As for my brother, Dominic, he had left for Memphis to stay with Aunt Meredith. I think he had convinced himself mother would be there in her youthful spirit, shopping for clothes or dancing in the jazz playing saloons, being recklessly idle and living for no one, not even for herself. I tried not to miss her, but it was difficult when she ran through my veins and pumped through my heart. Sometimes I wondered if I would fail to function so as to slowly disappear. Yet I was young, ambitious, educated to my mother's certain degree. Which was why I, like my mother before me, had returned home from Paris and the school of Sobonne to end my education, to return to the place I had missed at times unbearably.

I must see father, too. He must be lonely without mother. All his life he had known nothing else to cherish and take care of. Grandfather Dobyne died a long time ago inevitably as a downbeaten drunk. His wife was still locked away in the local asylum, skin bone old and partially sighted so that she saw me as only her pretty Nurse Sherlan, and not the child who once sat on her lap and played with her masses of unruly hair.

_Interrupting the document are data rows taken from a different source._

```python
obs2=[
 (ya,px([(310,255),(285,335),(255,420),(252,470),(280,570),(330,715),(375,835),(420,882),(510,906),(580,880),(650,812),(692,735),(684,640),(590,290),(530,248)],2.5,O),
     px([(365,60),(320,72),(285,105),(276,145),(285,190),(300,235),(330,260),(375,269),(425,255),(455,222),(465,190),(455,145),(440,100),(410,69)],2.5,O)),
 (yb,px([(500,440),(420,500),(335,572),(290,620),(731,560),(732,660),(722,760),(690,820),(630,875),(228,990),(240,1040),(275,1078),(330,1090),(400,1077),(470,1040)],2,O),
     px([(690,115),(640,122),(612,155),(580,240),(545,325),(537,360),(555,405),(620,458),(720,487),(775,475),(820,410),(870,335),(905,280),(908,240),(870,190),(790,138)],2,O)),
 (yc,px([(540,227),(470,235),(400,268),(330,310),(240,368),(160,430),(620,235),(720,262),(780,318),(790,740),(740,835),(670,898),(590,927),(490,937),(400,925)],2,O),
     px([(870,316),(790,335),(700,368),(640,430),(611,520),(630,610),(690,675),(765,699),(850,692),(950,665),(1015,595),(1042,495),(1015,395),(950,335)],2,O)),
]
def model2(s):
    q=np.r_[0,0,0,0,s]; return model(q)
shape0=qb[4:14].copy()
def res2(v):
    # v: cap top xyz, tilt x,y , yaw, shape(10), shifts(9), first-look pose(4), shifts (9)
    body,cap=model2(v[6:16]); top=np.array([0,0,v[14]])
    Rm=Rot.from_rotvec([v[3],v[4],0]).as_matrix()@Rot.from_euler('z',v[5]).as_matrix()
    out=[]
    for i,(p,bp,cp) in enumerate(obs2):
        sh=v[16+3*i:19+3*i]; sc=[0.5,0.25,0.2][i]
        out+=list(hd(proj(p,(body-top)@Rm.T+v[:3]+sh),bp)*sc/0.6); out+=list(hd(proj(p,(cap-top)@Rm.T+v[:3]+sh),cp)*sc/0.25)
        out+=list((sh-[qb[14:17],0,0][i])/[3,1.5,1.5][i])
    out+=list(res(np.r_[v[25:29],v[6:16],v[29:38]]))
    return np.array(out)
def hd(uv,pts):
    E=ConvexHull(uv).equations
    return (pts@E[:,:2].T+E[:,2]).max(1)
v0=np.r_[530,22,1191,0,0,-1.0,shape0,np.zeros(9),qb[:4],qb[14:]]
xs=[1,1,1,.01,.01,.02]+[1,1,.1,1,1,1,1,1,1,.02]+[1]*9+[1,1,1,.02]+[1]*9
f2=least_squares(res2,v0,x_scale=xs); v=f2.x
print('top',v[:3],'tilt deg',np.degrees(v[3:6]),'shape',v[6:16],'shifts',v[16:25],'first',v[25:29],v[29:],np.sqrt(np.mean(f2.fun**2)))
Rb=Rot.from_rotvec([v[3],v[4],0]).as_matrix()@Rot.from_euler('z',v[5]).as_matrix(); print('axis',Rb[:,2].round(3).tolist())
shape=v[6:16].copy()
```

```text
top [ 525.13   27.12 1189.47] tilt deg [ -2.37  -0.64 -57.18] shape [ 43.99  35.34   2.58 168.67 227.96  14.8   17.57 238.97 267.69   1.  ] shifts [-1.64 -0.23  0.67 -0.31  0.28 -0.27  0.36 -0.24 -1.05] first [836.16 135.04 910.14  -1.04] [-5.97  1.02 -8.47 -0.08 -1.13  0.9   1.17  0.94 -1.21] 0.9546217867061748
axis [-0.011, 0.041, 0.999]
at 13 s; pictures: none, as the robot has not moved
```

How I missed mama and her rose scented hair, her lavender white skin and perfectly shaped ruby red lips. She was beautiful, powerfully so. Like an angelic lion that hissed when angry, but kissed your brow as you slept.

I smiled as the train lurched to stop, still imagining my mother's playful scowls as I reached for my belonging and stepped out of the trembling carriage.

"Avery," harked a deep muffled voice. I turned to find my father jostle through the mindless crowd. He did not look at me as he did so. His lips were set firm and a vein pulsed at his temple as it always did when anxious. Though he had aged considerably since mamma left, he was undeniably a handsome fellow, with heavy set brows and once fair hair a silvery peak, now windswept back and forth. His eyes were sunken inwards, his skin without a hint of colour. But it was late autumn. The chill curled beneath my bare arms and the thin cotton dress I had made especially for my visit, or my return to stay perhaps.

Time would tell. And as my mother once said: I'll let this river flow where it wants to.